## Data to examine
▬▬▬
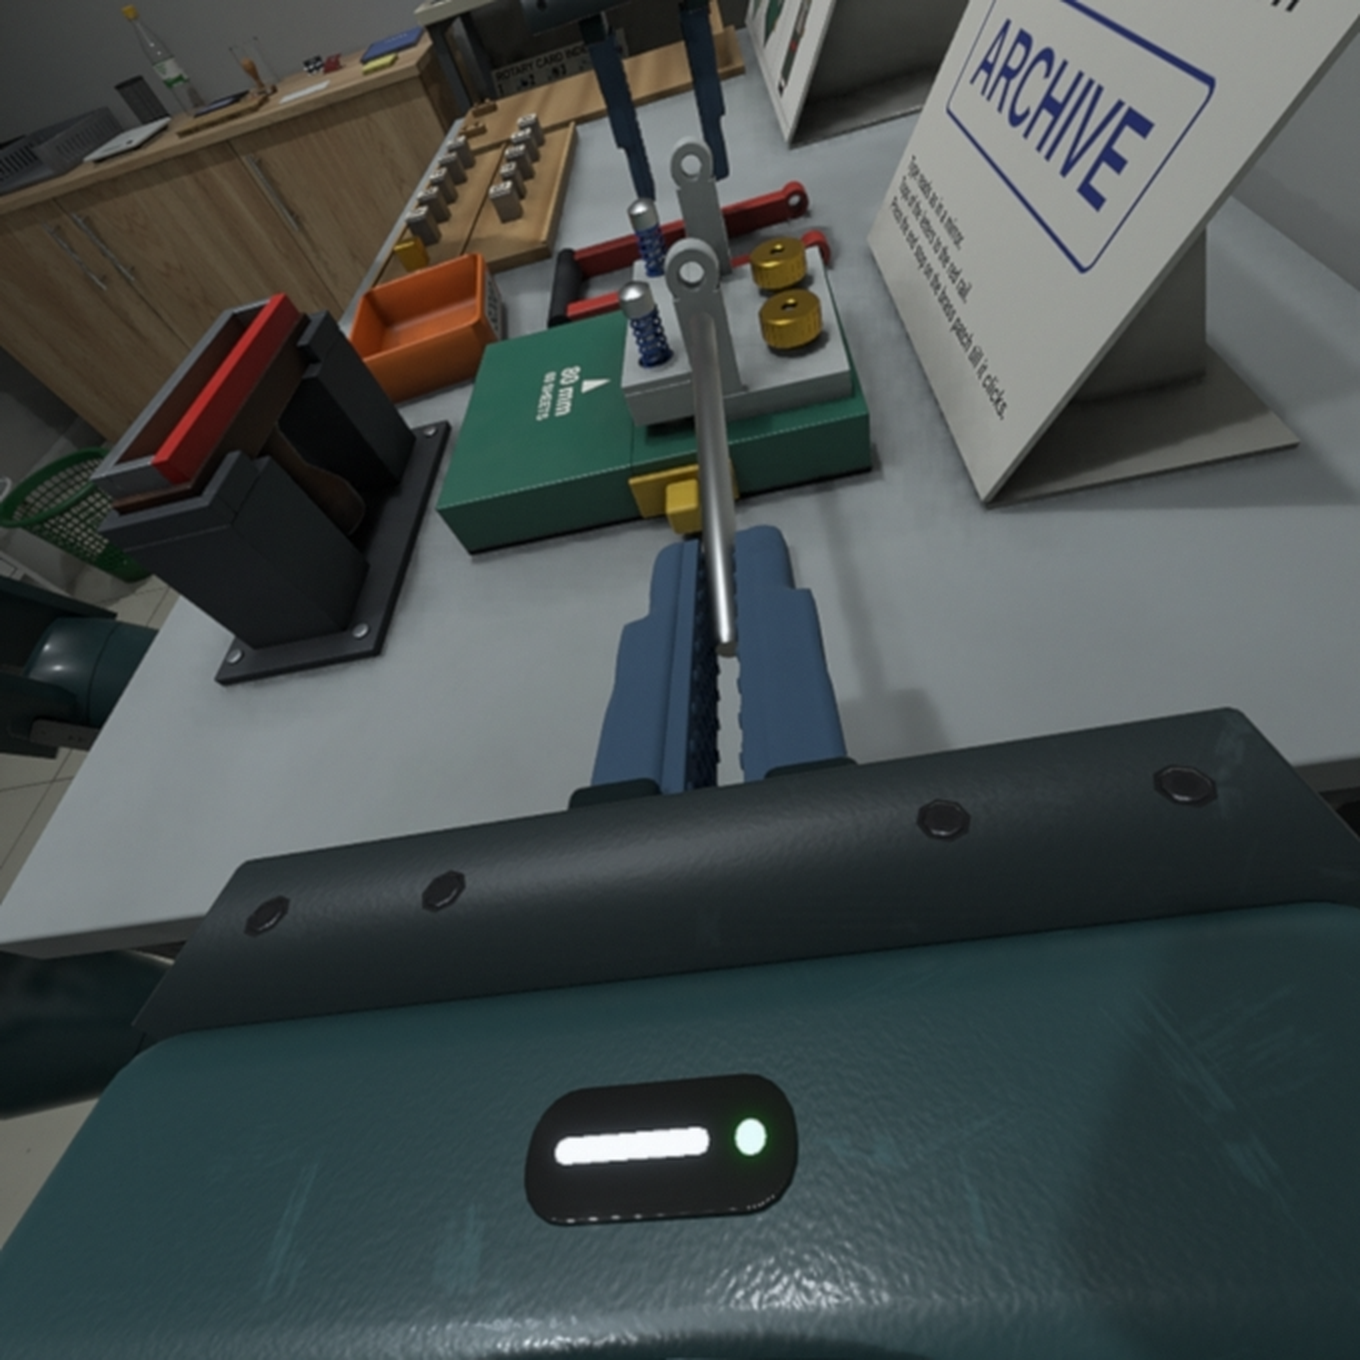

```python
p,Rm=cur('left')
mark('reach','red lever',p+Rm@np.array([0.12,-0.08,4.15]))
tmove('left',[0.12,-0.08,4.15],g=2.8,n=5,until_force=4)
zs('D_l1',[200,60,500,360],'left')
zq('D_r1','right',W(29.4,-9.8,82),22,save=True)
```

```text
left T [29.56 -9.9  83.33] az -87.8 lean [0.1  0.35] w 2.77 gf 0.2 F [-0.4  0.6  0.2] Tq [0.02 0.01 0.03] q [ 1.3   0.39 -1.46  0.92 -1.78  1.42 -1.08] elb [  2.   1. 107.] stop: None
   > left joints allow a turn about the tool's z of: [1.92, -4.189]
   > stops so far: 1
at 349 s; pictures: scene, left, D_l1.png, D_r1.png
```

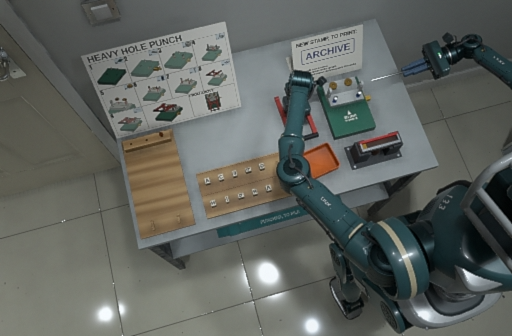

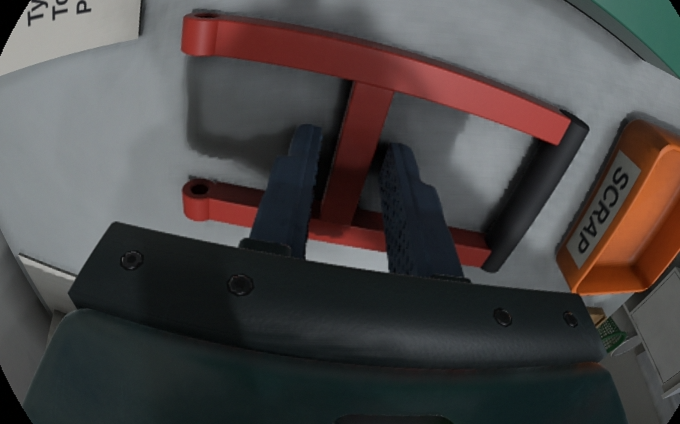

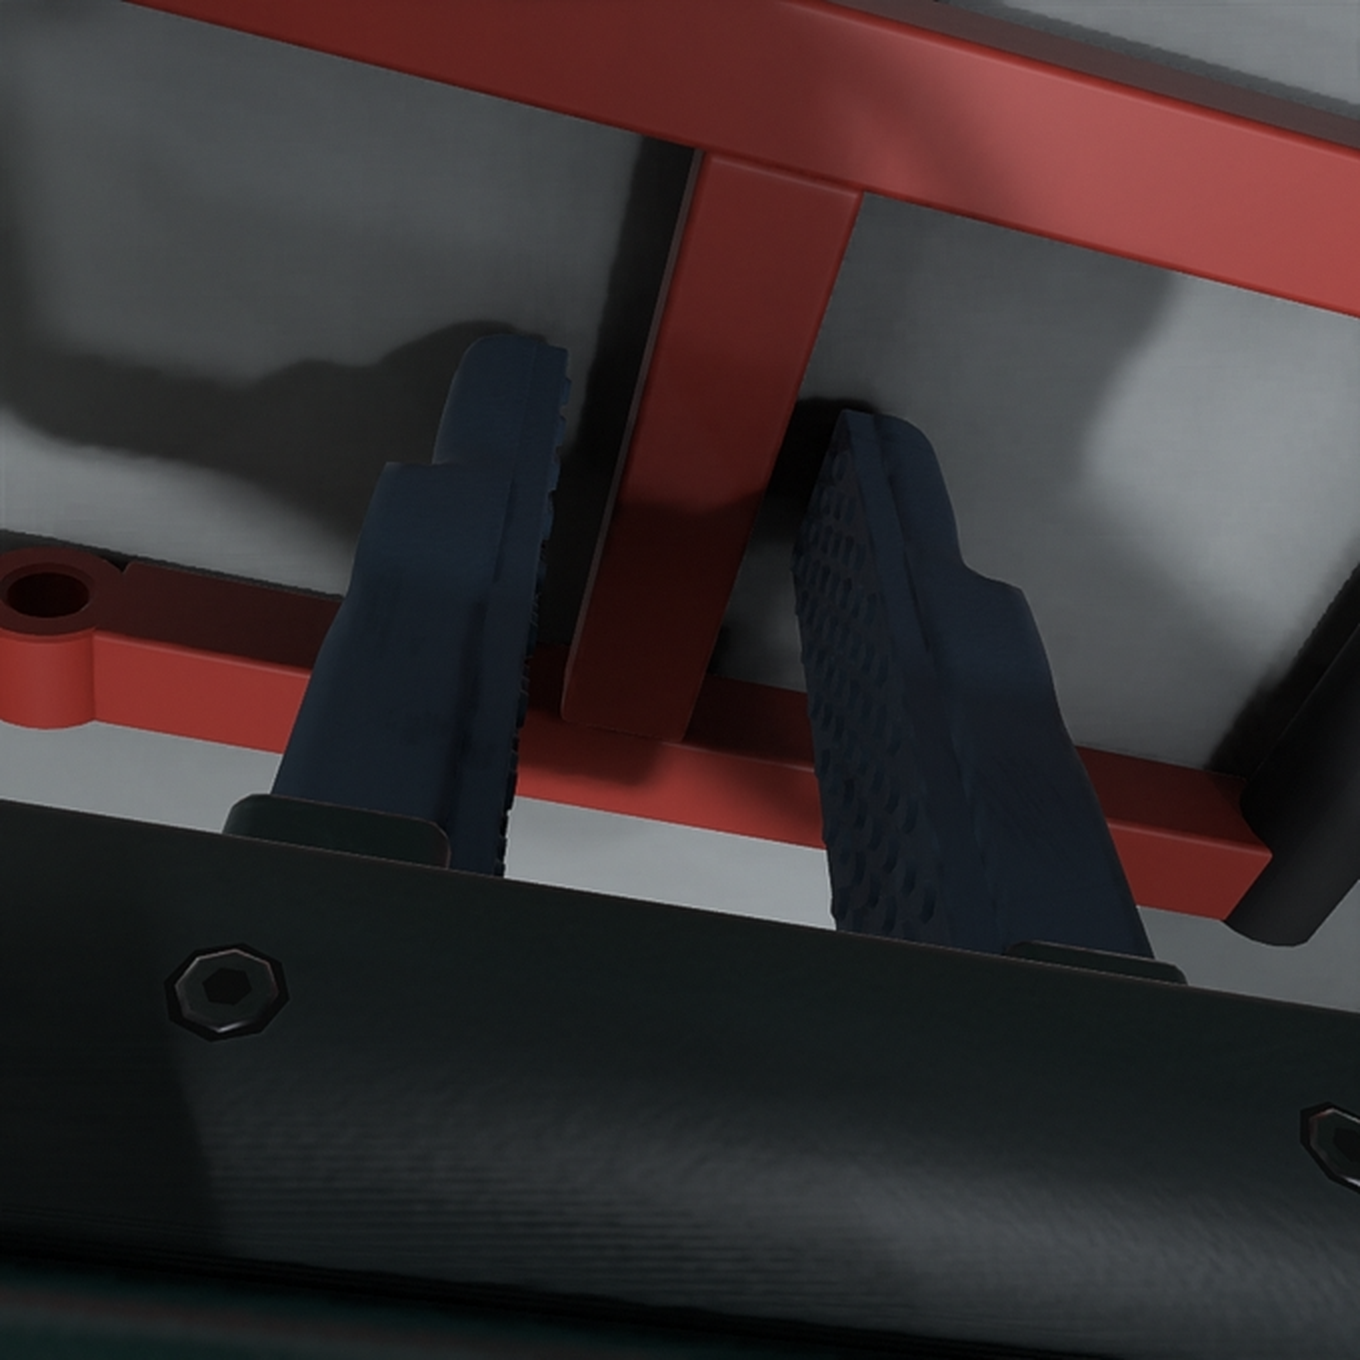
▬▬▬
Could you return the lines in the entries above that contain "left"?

p,Rm=cur('left')
tmove('left',[0.12,-0.08,4.15],g=2.8,n=5,until_force=4)
zs('D_l1',[200,60,500,360],'left')
left T [29.56 -9.9  83.33] az -87.8 lean [0.1  0.35] w 2.77 gf 0.2 F [-0.4  0.6  0.2] Tq [0.02 0.01 0.03] q [ 1.3   0.39 -1.46  0.92 -1.78  1.42 -1.08] elb [  2.   1. 107.] stop: None
   > left joints allow a turn about the tool's z of: [1.92, -4.189]
at 349 s; pictures: scene, left, D_l1.png, D_r1.png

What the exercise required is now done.